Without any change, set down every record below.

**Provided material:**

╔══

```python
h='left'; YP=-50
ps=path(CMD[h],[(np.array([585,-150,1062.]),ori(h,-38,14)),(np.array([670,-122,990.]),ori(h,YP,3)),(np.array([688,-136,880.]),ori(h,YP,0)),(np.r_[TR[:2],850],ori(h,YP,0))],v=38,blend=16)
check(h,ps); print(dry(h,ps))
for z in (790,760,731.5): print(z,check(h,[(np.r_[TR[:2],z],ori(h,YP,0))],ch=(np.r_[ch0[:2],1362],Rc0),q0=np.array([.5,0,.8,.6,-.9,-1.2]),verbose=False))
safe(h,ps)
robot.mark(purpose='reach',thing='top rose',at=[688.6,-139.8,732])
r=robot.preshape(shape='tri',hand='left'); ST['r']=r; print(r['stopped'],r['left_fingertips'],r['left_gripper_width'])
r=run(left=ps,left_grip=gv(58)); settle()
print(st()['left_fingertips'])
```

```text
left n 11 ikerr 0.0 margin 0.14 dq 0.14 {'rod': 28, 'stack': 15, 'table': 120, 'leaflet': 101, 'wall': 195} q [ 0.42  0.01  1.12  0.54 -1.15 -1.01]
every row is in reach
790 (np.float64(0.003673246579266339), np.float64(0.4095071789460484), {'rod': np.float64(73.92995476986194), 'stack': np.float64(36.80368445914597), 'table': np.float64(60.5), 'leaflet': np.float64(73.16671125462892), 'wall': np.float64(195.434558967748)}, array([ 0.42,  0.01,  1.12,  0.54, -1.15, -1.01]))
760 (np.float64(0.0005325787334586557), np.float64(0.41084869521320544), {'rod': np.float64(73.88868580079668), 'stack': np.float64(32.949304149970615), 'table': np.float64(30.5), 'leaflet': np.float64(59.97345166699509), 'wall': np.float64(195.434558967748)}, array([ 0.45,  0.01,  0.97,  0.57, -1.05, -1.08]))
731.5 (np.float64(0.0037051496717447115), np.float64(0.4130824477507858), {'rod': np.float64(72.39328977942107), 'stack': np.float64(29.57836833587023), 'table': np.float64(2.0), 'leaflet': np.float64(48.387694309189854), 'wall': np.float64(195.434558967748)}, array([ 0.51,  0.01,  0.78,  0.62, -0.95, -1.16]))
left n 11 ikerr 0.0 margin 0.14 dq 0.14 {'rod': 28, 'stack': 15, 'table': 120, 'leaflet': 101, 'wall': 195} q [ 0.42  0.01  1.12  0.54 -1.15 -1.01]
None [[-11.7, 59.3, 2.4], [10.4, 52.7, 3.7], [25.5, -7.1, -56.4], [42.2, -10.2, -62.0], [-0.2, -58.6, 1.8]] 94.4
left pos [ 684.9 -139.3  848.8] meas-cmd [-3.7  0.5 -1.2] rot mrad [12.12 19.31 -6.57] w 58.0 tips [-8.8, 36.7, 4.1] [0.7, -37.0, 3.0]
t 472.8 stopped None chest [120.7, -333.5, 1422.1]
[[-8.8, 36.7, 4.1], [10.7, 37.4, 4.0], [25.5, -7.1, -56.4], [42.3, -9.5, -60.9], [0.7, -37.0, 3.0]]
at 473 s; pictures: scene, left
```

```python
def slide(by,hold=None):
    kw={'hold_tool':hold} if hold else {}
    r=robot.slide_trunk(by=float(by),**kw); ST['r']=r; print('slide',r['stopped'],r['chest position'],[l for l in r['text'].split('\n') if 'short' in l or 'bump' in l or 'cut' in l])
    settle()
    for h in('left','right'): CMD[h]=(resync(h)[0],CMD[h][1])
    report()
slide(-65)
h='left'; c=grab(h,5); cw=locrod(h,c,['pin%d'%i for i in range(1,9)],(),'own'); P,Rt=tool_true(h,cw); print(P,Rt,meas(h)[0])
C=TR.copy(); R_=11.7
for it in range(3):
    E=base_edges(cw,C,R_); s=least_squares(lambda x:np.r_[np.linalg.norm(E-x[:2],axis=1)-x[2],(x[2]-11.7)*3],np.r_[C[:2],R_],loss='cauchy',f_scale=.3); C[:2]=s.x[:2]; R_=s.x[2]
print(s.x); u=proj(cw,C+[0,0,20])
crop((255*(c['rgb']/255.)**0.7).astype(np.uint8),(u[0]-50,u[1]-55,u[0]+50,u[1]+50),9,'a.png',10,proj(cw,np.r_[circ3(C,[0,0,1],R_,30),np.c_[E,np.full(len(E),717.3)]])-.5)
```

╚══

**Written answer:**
```python
h='left'; YP=-50
ps=path(CMD[h],[(np.array([585,-150,1062.]),ori(h,-38,14)),(np.array([670,-122,990.]),ori(h,YP,3)),(np.array([688,-136,880.]),ori(h,YP,0)),(np.r_[TR[:2],850],ori(h,YP,0))],v=38,blend=16)
check(h,ps); print(dry(h,ps))
for z in (790,760,731.5): print(z,check(h,[(np.r_[TR[:2],z],ori(h,YP,0))],ch=(np.r_[ch0[:2],1362],Rc0),q0=np.array([.5,0,.8,.6,-.9,-1.2]),verbose=False))
safe(h,ps)
robot.mark(purpose='reach',thing='top rose',at=[688.6,-139.8,732])
r=robot.preshape(shape='tri',hand='left'); ST['r']=r; print(r['stopped'],r['left_fingertips'],r['left_gripper_width'])
r=run(left=ps,left_grip=gv(58)); settle()
print(st()['left_fingertips'])
```

```text
left n 11 ikerr 0.0 margin 0.14 dq 0.14 {'rod': 28, 'stack': 15, 'table': 120, 'leaflet': 101, 'wall': 195} q [ 0.42  0.01  1.12  0.54 -1.15 -1.01]
every row is in reach
790 (np.float64(0.003673246579266339), np.float64(0.4095071789460484), {'rod': np.float64(73.92995476986194), 'stack': np.float64(36.80368445914597), 'table': np.float64(60.5), 'leaflet': np.float64(73.16671125462892), 'wall': np.float64(195.434558967748)}, array([ 0.42,  0.01,  1.12,  0.54, -1.15, -1.01]))
760 (np.float64(0.0005325787334586557), np.float64(0.41084869521320544), {'rod': np.float64(73.88868580079668), 'stack': np.float64(32.949304149970615), 'table': np.float64(30.5), 'leaflet': np.float64(59.97345166699509), 'wall': np.float64(195.434558967748)}, array([ 0.45,  0.01,  0.97,  0.57, -1.05, -1.08]))
731.5 (np.float64(0.0037051496717447115), np.float64(0.4130824477507858), {'rod': np.float64(72.39328977942107), 'stack': np.float64(29.57836833587023), 'table': np.float64(2.0), 'leaflet': np.float64(48.387694309189854), 'wall': np.float64(195.434558967748)}, array([ 0.51,  0.01,  0.78,  0.62, -0.95, -1.16]))
left n 11 ikerr 0.0 margin 0.14 dq 0.14 {'rod': 28, 'stack': 15, 'table': 120, 'leaflet': 101, 'wall': 195} q [ 0.42  0.01  1.12  0.54 -1.15 -1.01]
None [[-11.7, 59.3, 2.4], [10.4, 52.7, 3.7], [25.5, -7.1, -56.4], [42.2, -10.2, -62.0], [-0.2, -58.6, 1.8]] 94.4
left pos [ 684.9 -139.3  848.8] meas-cmd [-3.7  0.5 -1.2] rot mrad [12.12 19.31 -6.57] w 58.0 tips [-8.8, 36.7, 4.1] [0.7, -37.0, 3.0]
t 472.8 stopped None chest [120.7, -333.5, 1422.1]
[[-8.8, 36.7, 4.1], [10.7, 37.4, 4.0], [25.5, -7.1, -56.4], [42.3, -9.5, -60.9], [0.7, -37.0, 3.0]]
at 473 s; pictures: scene, left
```

```python
def slide(by,hold=None):
    kw={'hold_tool':hold} if hold else {}
    r=robot.slide_trunk(by=float(by),**kw); ST['r']=r; print('slide',r['stopped'],r['chest position'],[l for l in r['text'].split('\n') if 'short' in l or 'bump' in l or 'cut' in l])
    settle()
    for h in('left','right'): CMD[h]=(resync(h)[0],CMD[h][1])
    report()
slide(-65)
h='left'; c=grab(h,5); cw=locrod(h,c,['pin%d'%i for i in range(1,9)],(),'own'); P,Rt=tool_true(h,cw); print(P,Rt,meas(h)[0])
C=TR.copy(); R_=11.7
for it in range(3):
    E=base_edges(cw,C,R_); s=least_squares(lambda x:np.r_[np.linalg.norm(E-x[:2],axis=1)-x[2],(x[2]-11.7)*3],np.r_[C[:2],R_],loss='cauchy',f_scale=.3); C[:2]=s.x[:2]; R_=s.x[2]
print(s.x); u=proj(cw,C+[0,0,20])
crop((255*(c['rgb']/255.)**0.7).astype(np.uint8),(u[0]-50,u[1]-55,u[0]+50,u[1]+50),9,'a.png',10,proj(cw,np.r_[circ3(C,[0,0,1],R_,30),np.c_[E,np.full(len(E),717.3)]])-.5)
```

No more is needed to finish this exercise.